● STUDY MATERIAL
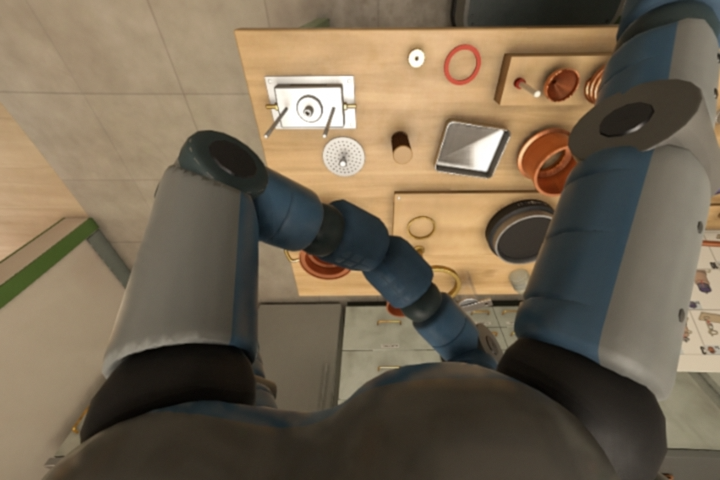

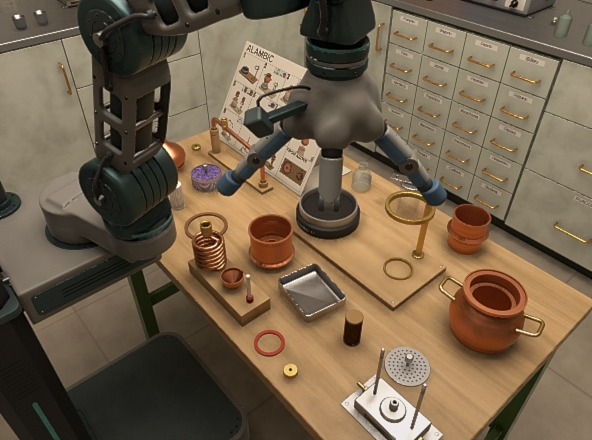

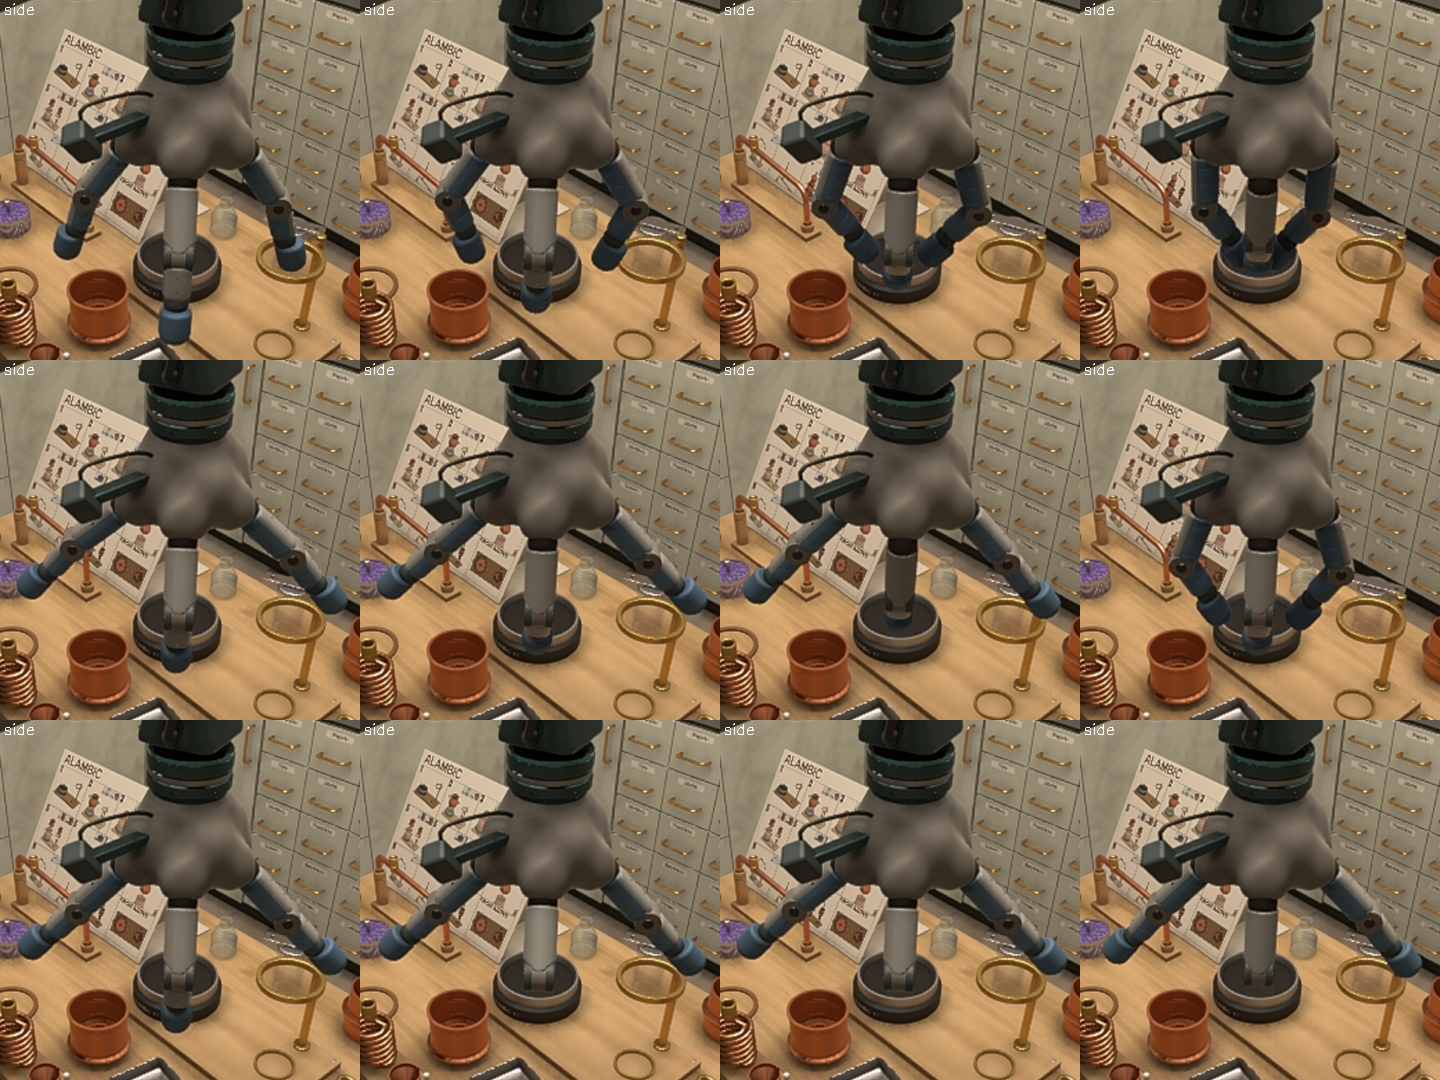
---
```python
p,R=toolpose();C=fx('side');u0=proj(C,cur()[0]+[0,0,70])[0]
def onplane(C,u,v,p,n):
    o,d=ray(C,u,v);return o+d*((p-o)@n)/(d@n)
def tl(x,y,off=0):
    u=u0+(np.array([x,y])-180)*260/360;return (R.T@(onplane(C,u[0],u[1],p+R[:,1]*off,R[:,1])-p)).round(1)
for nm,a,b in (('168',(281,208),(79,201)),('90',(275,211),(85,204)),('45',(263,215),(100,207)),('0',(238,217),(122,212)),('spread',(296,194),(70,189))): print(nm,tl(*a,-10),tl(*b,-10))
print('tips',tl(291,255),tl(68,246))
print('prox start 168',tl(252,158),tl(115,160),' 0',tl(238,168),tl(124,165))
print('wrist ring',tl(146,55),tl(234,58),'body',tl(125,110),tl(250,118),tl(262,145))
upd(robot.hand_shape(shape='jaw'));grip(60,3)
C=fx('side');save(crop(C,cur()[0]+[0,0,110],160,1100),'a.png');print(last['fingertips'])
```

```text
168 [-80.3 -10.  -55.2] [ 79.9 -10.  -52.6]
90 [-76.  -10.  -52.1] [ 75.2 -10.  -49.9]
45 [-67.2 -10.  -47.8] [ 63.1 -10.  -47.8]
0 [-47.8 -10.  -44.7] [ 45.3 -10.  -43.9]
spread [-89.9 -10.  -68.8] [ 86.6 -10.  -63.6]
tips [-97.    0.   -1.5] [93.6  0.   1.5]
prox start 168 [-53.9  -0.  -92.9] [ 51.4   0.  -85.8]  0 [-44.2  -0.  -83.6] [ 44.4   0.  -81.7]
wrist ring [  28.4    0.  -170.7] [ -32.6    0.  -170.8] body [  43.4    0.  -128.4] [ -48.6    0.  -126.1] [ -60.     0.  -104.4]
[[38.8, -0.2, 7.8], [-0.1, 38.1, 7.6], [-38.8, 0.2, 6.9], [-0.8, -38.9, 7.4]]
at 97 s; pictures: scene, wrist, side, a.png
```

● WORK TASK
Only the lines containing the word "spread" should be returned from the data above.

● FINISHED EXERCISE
for nm,a,b in (('168',(281,208),(79,201)),('90',(275,211),(85,204)),('45',(263,215),(100,207)),('0',(238,217),(122,212)),('spread',(296,194),(70,189))): print(nm,tl(*a,-10),tl(*b,-10))
spread [-89.9 -10.  -68.8] [ 86.6 -10.  -63.6]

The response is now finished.